Scrum and Agile Development

It’s a constant theme in software engineering: systems are too complicated, requirements too ephemeral, projects too risky. For the last twenty years we have been pouring intellectual fuel into the problem of large-scale software engineering, software quality, and overall implementation risk, and depending on who you talk to, we have either made a little progress or none at all. Recently so-called Agile Development methods have been getting a lot of press. A story in eWeek.com Friday highlighted the extent to which Microsoft is beginning to reply on agile methods, and in particular a variant called Scrum, to make shipping product easier, and faster.

Scrum, its name taken from the world of Rugby, and meant to evoke players huddling together to exchange strategy before heading out to play their roles, was developed by Ken Schwaber and Jeff Sutherland back in the mid-nineties. It actually predated much of what came to be known as Extreme Programming. The reason I like these approaches is that they take advantage of the essential mutability of software. The one thing that makes software engineering different from other forms of engineering and construction is the ease with which changes can be made.

I have made the point in this space previously that software development is like all other complex engineering tasks: it involves the assembly of myriad parts into a complex whole that achieves specific goals, or requirements. But the ease with which software can be changed ultimately lowers the risk of getting the requirements wrong. This may be surprising to those who have participated in the archetypical project flameout driven by just this sort of misunderstanding, but I think even they will admit that the flameout cost less than it would have on, say, a suspension bridge project.

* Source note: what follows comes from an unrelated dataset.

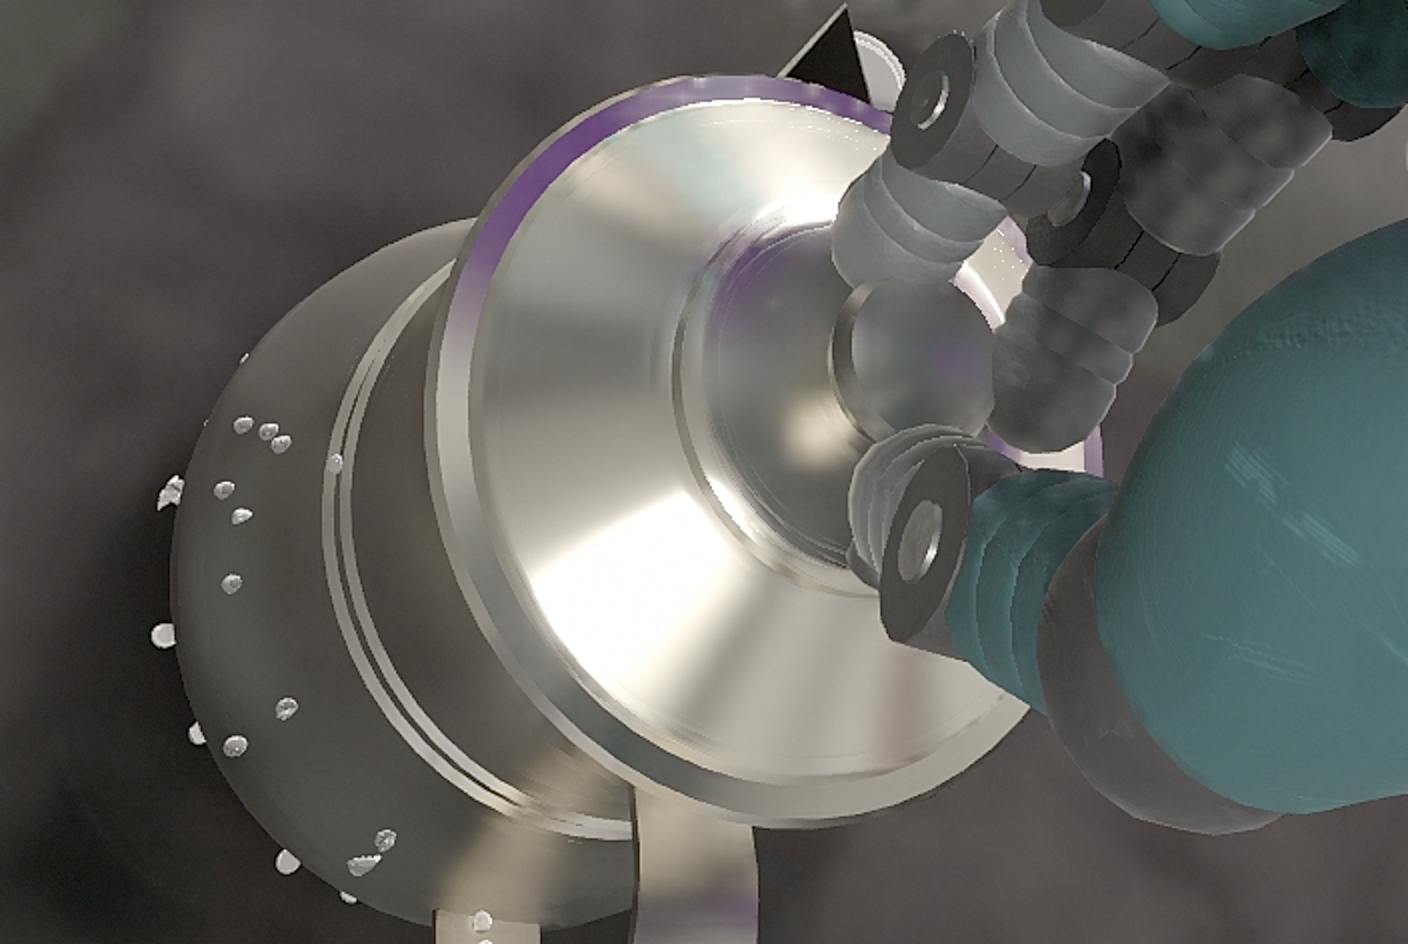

Getting requirements right is hard. It involves iterations of analysis and design, and rests on the ability of specialists to derive the subtleties of a problem from ordinary users and other experts. When you’re building a bridge, or a hotel, you must invest the time and money needed to fully explore the problem space, because the costs of error are high. In software, unless the system is intended to run the nation’s air traffic control system, or something of similar criticality, most implementing organizations won’t or can’t commit those kinds of resources. In such an environment the attractions of agile methods are easy to understand, and may in fact offer a path to “getting it right” that the typical business can afford.